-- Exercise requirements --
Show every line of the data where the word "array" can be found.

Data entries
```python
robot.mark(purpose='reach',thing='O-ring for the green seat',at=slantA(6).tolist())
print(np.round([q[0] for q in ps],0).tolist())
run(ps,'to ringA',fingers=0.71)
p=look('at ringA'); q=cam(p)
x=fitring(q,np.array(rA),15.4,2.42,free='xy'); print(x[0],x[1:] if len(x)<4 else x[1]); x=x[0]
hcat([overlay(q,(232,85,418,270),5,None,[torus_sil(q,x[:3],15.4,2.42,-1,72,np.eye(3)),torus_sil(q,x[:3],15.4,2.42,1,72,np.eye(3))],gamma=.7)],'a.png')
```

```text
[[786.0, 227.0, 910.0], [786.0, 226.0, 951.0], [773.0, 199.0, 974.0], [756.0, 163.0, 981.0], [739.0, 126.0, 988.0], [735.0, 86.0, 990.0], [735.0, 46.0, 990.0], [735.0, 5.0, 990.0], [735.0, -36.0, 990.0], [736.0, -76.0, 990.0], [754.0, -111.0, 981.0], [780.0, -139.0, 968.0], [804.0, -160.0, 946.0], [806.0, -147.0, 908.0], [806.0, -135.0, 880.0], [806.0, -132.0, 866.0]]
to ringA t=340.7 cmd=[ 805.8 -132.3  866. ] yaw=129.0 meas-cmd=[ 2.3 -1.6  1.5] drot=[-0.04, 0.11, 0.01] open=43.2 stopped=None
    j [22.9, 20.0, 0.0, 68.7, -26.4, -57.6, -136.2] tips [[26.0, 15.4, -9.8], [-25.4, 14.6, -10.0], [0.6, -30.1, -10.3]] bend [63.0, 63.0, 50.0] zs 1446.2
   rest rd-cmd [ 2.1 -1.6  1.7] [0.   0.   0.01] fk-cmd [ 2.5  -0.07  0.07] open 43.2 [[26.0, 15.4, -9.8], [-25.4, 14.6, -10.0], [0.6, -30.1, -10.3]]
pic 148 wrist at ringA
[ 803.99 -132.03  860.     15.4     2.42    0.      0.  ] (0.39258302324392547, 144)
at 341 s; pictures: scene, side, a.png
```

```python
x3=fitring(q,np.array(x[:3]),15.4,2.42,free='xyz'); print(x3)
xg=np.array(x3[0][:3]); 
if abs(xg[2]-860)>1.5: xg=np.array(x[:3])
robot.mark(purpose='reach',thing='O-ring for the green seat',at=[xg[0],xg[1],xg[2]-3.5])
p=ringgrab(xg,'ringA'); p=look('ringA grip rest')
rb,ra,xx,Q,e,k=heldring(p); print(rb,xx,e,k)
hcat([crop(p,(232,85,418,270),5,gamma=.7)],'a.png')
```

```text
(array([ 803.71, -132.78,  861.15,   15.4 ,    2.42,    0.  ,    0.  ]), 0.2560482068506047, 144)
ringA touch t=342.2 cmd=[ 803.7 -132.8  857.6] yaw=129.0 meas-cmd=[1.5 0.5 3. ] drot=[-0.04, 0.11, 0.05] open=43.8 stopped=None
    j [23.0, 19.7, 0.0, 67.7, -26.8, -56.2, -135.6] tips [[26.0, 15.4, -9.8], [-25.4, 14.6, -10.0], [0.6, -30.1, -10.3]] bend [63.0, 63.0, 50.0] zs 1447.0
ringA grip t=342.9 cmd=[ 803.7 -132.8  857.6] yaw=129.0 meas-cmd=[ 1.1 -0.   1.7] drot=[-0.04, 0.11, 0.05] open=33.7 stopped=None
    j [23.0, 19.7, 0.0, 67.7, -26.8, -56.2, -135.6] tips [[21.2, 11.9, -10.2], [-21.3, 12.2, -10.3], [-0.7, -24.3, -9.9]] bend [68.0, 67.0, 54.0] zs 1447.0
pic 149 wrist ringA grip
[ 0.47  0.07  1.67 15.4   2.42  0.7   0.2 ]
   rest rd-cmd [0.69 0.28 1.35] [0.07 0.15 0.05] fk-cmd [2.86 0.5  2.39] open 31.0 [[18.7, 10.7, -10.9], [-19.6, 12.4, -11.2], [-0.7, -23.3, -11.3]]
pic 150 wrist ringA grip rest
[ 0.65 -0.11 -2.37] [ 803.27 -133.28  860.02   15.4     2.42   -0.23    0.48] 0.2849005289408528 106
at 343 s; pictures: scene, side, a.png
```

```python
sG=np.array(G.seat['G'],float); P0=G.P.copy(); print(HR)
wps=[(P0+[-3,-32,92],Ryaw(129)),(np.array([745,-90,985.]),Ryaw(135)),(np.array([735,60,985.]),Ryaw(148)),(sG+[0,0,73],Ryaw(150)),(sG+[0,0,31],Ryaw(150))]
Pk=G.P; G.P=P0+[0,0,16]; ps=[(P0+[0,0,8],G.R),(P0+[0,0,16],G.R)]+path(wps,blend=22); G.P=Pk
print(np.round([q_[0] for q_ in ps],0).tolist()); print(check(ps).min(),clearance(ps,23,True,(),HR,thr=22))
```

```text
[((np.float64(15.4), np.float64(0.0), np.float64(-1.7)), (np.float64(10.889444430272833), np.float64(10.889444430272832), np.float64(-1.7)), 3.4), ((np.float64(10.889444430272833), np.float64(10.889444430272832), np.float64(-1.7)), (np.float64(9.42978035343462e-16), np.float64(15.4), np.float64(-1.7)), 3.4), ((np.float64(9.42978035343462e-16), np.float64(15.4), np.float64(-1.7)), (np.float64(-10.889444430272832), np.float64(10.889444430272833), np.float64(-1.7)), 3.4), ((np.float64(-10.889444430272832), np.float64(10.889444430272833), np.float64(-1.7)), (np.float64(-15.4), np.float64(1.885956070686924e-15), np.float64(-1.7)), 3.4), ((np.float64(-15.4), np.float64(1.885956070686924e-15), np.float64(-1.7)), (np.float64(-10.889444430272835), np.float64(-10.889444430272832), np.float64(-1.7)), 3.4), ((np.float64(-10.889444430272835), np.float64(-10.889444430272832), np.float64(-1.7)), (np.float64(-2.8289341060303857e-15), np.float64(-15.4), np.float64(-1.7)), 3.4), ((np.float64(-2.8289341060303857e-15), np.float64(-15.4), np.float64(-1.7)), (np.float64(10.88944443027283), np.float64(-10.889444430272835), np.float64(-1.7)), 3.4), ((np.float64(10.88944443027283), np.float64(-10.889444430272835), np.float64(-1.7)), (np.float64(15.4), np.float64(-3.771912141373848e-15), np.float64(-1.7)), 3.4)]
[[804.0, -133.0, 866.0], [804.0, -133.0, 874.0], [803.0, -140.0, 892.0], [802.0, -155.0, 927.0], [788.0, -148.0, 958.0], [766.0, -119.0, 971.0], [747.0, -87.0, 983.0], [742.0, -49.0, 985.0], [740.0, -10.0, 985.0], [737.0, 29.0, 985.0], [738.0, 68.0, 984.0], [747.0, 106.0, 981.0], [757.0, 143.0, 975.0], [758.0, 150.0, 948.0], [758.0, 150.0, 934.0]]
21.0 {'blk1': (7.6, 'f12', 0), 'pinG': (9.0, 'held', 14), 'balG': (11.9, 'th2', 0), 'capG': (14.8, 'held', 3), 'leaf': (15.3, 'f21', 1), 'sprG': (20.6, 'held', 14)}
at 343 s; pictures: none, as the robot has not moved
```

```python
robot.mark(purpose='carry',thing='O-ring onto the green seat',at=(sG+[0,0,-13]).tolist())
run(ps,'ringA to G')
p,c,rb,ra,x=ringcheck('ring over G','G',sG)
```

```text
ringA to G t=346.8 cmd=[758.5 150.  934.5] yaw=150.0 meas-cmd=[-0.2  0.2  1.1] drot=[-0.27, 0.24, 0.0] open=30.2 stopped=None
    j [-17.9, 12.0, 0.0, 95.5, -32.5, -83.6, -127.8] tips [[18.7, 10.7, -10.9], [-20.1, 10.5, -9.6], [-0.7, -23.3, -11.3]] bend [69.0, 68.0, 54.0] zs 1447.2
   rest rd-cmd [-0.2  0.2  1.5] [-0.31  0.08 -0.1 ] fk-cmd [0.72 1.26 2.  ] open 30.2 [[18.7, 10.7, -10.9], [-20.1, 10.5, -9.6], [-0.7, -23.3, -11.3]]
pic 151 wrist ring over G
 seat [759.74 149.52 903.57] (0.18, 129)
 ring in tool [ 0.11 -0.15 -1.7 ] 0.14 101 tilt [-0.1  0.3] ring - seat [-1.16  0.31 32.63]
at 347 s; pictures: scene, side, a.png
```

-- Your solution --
x=fitring(q,np.array(rA),15.4,2.42,free='xy'); print(x[0],x[1:] if len(x)<4 else x[1]); x=x[0]
x3=fitring(q,np.array(x[:3]),15.4,2.42,free='xyz'); print(x3)
xg=np.array(x3[0][:3]); 
if abs(xg[2]-860)>1.5: xg=np.array(x[:3])
(array([ 803.71, -132.78,  861.15,   15.4 ,    2.42,    0.  ,    0.  ]), 0.2560482068506047, 144)
sG=np.array(G.seat['G'],float); P0=G.P.copy(); print(HR)
wps=[(P0+[-3,-32,92],Ryaw(129)),(np.array([745,-90,985.]),Ryaw(135)),(np.array([735,60,985.]),Ryaw(148)),(sG+[0,0,73],Ryaw(150)),(sG+[0,0,31],Ryaw(150))]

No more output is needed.